State ex rel. Darwin v. U.S. Environmental Protection Agency
815 F.3d 519
| 9th Cir. | 2016Background
- The Clean Air Act (CAA) and its regional-haze provisions (Section 169A/169B) require states to submit SIPs with BART (best available retrofit technology) determinations for certain older major sources that impair visibility at Class I areas; EPA reviews SIPs and must promulgate a FIP if it disapproves or a state fails to submit.
- Arizona submitted a Section 308 SIP (after electing a Section 309 approach for Grand Canyon transport) that included NOx BART limits for Coronado Generating Station of 0.32 lb/mmBtu based on low-NOx burners with overfire air.
- EPA partially disapproved Arizona’s SIP (finding flaws in cost, visibility, and explanations), promulgated a FIP in the same final rule, and set more stringent NOx limits for Coronado (initially a facility average of 0.065 lb/mmBtu after comment; earlier proposed 0.05/0.08 unit-specific numbers).
- Petitioners (Arizona and Salt River Project) challenged EPA’s partial disapproval and the FIP; intervenors (NPCA, Sierra Club) supported EPA. The Ninth Circuit reviews EPA action under the APA arbitrary-and-capricious standard with deference.

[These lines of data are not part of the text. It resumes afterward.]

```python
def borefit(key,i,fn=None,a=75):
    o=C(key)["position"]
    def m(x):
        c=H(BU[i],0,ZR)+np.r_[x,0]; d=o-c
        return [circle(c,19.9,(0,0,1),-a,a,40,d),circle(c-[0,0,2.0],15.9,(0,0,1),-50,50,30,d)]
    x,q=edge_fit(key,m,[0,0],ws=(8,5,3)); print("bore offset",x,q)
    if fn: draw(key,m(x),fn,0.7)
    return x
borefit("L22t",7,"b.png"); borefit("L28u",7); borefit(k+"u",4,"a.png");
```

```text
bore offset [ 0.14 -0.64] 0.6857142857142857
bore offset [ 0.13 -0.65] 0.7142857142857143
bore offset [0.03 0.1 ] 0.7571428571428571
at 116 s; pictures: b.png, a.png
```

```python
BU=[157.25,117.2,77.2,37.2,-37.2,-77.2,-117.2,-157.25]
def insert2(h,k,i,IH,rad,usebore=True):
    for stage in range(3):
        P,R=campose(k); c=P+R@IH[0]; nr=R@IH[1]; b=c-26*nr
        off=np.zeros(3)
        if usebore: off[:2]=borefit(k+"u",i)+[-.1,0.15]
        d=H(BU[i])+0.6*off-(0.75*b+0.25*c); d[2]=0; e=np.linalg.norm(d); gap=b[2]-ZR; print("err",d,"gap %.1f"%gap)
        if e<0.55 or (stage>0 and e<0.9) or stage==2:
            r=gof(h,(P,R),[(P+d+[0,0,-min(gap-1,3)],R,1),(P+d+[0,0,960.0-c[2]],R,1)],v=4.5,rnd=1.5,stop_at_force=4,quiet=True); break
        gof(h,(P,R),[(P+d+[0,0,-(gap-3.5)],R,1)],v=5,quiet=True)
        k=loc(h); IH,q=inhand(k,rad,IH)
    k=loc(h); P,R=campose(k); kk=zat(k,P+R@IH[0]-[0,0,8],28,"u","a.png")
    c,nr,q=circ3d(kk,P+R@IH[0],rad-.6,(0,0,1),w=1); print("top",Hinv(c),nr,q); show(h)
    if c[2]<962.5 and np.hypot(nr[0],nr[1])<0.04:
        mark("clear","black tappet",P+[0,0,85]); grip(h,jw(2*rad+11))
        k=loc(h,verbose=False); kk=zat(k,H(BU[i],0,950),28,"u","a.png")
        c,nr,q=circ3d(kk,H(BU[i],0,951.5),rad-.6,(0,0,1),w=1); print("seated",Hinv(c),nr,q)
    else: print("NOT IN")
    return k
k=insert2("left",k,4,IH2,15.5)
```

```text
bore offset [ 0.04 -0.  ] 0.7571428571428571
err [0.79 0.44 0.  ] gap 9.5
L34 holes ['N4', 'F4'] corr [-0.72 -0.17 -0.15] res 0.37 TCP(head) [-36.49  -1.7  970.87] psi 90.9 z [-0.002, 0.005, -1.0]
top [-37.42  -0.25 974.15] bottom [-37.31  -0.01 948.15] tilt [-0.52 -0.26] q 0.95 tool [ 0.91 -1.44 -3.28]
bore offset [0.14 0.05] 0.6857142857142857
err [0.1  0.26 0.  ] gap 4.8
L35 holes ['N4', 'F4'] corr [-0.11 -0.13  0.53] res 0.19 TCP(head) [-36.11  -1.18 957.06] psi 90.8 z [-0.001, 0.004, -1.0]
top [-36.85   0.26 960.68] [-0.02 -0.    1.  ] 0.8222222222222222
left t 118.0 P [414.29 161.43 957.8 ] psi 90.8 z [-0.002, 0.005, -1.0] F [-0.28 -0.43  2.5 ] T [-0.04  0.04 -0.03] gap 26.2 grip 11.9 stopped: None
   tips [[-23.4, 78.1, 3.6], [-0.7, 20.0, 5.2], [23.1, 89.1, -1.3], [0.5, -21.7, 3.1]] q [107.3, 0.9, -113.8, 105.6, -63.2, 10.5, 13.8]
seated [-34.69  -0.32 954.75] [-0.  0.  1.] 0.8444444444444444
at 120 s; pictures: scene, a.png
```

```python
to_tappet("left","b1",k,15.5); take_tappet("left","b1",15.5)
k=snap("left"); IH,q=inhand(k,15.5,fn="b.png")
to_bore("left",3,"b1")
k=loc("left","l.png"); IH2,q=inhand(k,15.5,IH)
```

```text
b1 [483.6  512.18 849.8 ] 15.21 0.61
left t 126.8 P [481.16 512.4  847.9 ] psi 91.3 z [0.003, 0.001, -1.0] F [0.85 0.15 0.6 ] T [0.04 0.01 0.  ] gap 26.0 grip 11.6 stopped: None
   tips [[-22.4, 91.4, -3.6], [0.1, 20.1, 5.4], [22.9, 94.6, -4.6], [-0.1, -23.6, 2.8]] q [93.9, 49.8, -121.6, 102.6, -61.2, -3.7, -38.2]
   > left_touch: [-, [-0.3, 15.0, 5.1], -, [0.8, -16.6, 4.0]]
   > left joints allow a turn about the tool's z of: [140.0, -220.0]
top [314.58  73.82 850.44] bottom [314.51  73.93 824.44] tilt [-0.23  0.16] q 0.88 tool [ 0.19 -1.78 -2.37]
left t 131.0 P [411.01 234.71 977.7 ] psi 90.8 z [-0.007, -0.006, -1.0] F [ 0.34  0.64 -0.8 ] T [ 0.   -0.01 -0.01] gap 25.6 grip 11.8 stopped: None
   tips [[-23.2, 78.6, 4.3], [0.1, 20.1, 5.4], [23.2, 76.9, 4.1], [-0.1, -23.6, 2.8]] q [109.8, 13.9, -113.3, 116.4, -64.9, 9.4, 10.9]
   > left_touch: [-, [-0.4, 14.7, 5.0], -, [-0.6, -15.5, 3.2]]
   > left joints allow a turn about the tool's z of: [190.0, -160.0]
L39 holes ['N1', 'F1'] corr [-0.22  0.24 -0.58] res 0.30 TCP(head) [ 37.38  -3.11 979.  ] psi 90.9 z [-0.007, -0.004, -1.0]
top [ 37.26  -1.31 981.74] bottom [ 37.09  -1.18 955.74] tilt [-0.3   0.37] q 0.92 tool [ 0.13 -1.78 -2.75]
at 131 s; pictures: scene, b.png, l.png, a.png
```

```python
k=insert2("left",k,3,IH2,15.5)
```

- The court upheld EPA’s partial disapproval because Arizona’s SIP lacked sufficient cost-detail, used inconsistent/insufficient visibility-analysis methods, and failed to explain how it weighed the five statutory BART factors; the court also upheld EPA’s FIP analyses on cost and visibility as reasonable, but stayed final review of FIP emission limits pending EPA’s later proposed revisions.
Issues
| Issue | Plaintiff's Argument | Defendant's Argument | Held |
|---|---|---|---|
| Whether EPA may substantively review and disapprove state BART SIPs and promulgate a FIP simultaneously | Arizona: States have primary BART authority; EPA must defer to state judgments and could have given Arizona time to revise rather than issue a FIP immediately | EPA: Statute authorizes substantive review; EPA may disapprove SIP parts and promulgate a FIP “at any time” within 2 years; Consent Decree set deadlines | Held: EPA has substantive review authority; simultaneous disapproval and FIP promulgation was lawful and not arbitrary; states retain discretion but EPA ensures statutory compliance. |
| Adequacy of Arizona’s cost analysis supporting Coronado BART (use of SRP cost data; level of detail) | Arizona/SRP: State relied on owner-supplied costs; EPA improperly rejected those estimates | EPA: Cost inputs lacked line-item detail and documentation required by Guidelines/Cost Manual; without sufficient detail Arizona could not meaningfully evaluate costs | Held: EPA reasonably found Arizona’s cost analysis inadequate because SRP’s submissions lacked necessary detail; disapproval was not arbitrary. |
| Adequacy of Arizona’s visibility analysis for Coronado (methodology and consideration of impacted Class I areas) | Arizona/SRP: Averaging visibility benefits across areas was permissible; improvements may be imperceptible so costly controls are unjustified | EPA: Averaging diluted large localized benefits (e.g., Gila Wilderness); inconsistent methods across plants and no explanation frustrated review; visibility gains need not be perceptible | Held: EPA reasonably concluded Arizona’s visibility analysis was inconsistent/insufficient and that less-than-perceptible gains must be considered; disapproval upheld. |
| Reasonableness and achievability of EPA’s FIP NOx limits and underlying cost/visibility analyses | SRP: EPA’s cost model ignored site-specific factors and excluded items (AFUDC); proposed NOx limits were technically infeasible and inconsistent with presumptive limits/Consent Decree | EPA: Used IPM component grounded in project databases and supplemented with SRP cost info; excluded items inconsistent with Cost Manual to allow apples-to-apples comparisons; presumptive limits are rebuttable; EPA later proposed unit-specific adjustments | Held: Court upheld EPA’s cost and visibility approaches as reasonable; declined to finally decide achievability of emission limits because EPA was reconsidering and had proposed FIP revisions (proceedings stayed on that point). |
Key Cases Cited
- Am. Corn Growers Ass’n v. EPA, 291 F.3d 1 (D.C. Cir.) (states have broad BART authority but EPA must ensure compliance with the Act)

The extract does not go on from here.